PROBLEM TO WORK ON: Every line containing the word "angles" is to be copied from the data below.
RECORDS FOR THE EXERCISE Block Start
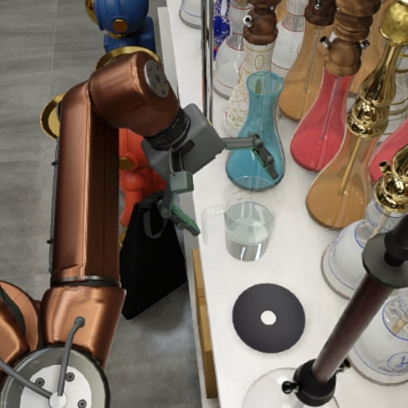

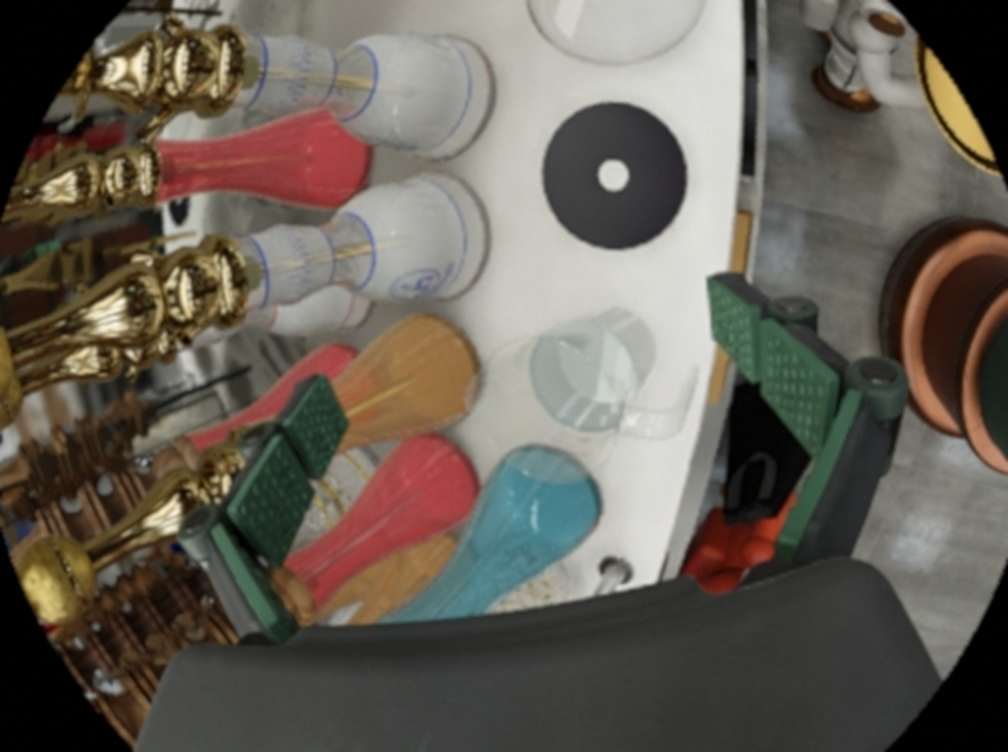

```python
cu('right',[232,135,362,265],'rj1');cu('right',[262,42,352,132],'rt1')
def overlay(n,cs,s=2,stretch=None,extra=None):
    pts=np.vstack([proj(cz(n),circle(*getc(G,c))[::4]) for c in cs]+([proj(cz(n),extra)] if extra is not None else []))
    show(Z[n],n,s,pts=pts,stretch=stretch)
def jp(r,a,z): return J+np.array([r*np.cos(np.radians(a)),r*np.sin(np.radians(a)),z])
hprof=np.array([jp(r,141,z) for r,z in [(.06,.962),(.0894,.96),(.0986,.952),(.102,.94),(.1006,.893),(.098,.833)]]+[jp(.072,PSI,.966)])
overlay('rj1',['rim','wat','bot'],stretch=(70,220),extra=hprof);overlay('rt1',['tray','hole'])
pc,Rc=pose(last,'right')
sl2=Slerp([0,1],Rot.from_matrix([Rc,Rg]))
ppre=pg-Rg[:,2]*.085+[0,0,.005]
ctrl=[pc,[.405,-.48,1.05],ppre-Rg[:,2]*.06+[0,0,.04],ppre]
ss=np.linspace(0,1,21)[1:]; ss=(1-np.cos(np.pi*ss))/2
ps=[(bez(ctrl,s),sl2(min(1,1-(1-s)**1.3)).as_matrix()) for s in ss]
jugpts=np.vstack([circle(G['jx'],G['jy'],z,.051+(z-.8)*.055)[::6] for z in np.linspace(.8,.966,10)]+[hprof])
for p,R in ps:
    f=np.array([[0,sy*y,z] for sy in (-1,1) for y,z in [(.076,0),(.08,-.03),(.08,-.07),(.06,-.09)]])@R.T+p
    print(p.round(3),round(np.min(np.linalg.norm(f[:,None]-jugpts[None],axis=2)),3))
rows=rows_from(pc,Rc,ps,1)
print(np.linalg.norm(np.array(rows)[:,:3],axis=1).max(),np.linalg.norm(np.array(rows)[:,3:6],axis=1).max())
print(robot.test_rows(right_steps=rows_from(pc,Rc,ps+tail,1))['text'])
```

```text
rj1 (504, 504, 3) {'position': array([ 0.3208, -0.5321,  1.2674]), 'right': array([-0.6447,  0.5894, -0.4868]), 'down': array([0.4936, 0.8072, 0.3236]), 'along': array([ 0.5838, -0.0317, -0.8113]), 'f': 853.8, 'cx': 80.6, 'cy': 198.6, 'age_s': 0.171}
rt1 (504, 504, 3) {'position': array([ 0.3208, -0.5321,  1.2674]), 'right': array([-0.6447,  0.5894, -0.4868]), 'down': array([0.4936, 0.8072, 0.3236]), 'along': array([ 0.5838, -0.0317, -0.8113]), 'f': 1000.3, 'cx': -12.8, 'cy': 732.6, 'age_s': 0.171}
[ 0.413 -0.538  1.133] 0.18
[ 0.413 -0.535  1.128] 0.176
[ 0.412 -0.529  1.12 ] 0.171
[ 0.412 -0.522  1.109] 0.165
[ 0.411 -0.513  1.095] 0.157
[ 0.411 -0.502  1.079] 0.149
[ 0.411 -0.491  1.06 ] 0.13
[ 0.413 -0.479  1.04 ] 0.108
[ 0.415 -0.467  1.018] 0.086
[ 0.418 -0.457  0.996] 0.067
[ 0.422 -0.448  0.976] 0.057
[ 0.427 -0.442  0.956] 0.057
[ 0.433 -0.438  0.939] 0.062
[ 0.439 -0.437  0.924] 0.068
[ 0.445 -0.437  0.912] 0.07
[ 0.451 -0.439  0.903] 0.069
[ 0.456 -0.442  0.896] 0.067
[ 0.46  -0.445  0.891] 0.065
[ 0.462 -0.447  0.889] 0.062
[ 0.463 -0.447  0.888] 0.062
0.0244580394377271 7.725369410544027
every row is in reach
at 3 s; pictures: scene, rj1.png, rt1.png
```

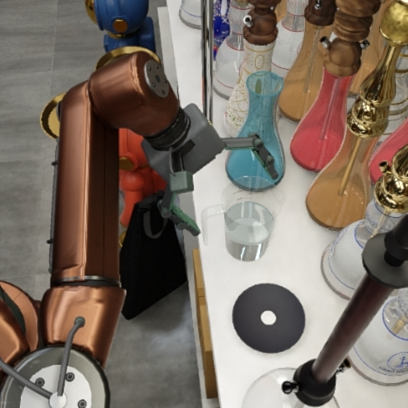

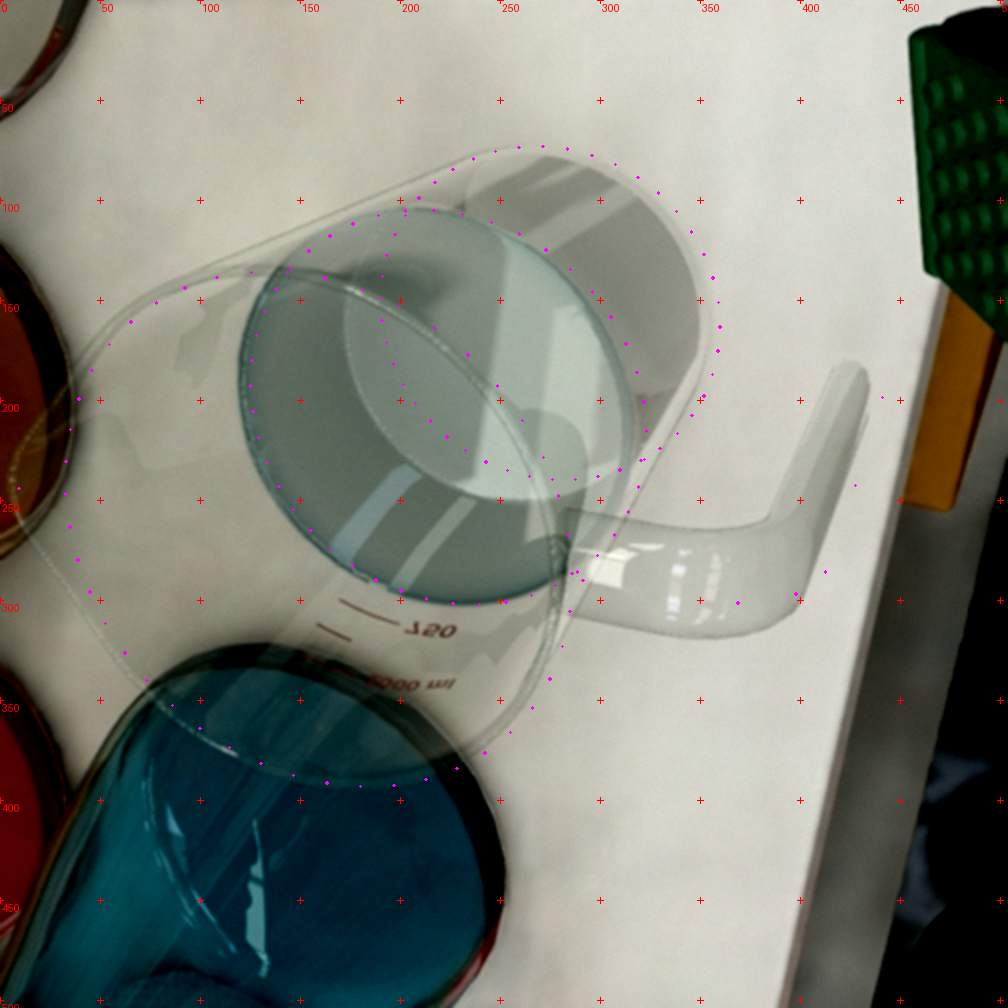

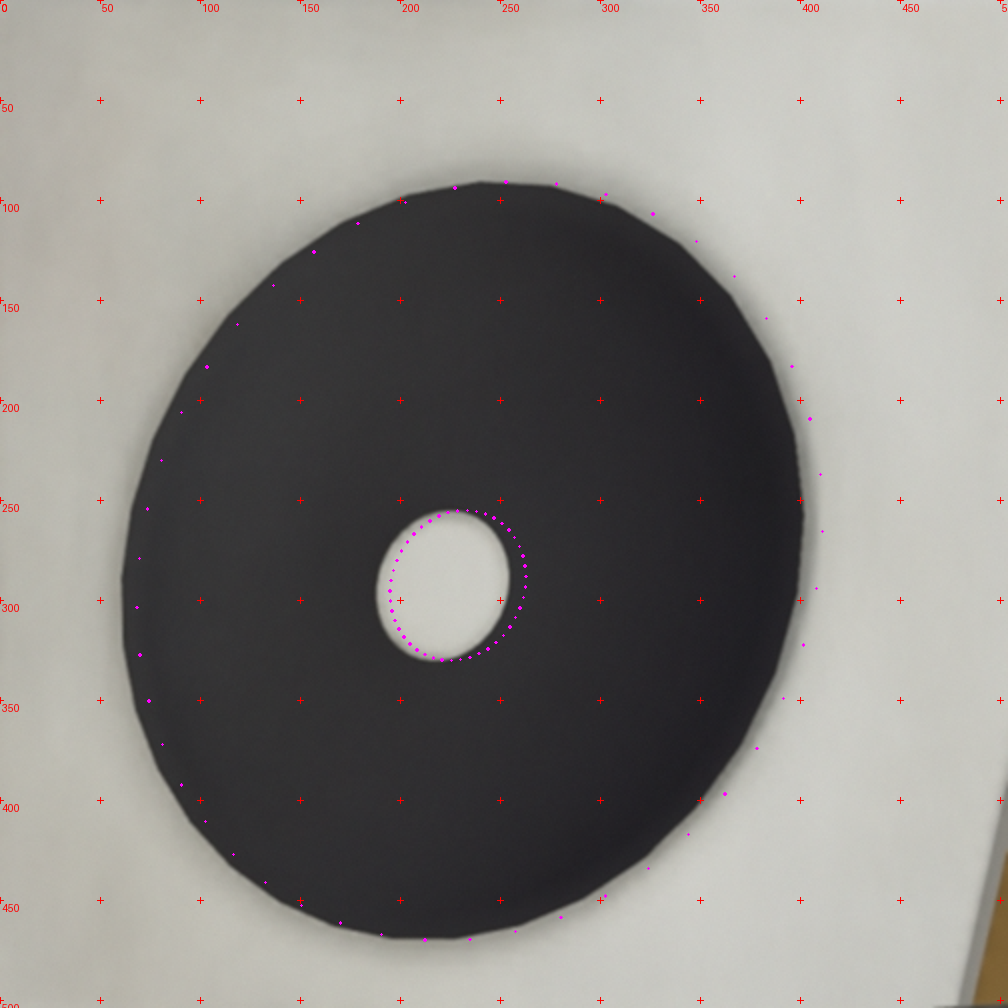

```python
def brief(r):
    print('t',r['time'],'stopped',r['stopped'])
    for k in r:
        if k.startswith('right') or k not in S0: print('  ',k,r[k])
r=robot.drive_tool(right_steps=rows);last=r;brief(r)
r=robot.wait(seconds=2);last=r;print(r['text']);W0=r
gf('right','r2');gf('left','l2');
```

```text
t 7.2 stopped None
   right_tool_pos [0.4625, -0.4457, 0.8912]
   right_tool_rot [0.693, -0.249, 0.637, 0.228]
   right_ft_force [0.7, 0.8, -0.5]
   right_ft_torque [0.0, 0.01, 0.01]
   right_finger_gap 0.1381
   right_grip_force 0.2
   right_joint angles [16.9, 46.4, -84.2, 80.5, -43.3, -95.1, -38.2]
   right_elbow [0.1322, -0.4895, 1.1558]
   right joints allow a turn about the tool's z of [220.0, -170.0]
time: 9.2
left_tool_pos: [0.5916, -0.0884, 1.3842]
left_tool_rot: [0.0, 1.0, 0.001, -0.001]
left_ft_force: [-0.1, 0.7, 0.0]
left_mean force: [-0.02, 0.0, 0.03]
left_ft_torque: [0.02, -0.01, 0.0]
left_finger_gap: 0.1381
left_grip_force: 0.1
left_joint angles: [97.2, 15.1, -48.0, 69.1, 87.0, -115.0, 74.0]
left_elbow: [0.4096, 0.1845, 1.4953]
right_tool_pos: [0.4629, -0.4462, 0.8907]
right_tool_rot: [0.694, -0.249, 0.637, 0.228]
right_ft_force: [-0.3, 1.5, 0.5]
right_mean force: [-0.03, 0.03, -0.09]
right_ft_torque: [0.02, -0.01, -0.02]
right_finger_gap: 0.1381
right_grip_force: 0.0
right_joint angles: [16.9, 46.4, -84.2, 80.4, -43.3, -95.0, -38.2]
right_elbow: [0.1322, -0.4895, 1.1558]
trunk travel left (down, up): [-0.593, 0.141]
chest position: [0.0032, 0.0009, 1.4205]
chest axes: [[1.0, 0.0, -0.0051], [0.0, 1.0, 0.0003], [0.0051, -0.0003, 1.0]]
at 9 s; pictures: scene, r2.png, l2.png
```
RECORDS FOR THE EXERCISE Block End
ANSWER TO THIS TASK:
   right_joint angles [16.9, 46.4, -84.2, 80.5, -43.3, -95.1, -38.2]
left_joint angles: [97.2, 15.1, -48.0, 69.1, 87.0, -115.0, 74.0]
right_joint angles: [16.9, 46.4, -84.2, 80.4, -43.3, -95.0, -38.2]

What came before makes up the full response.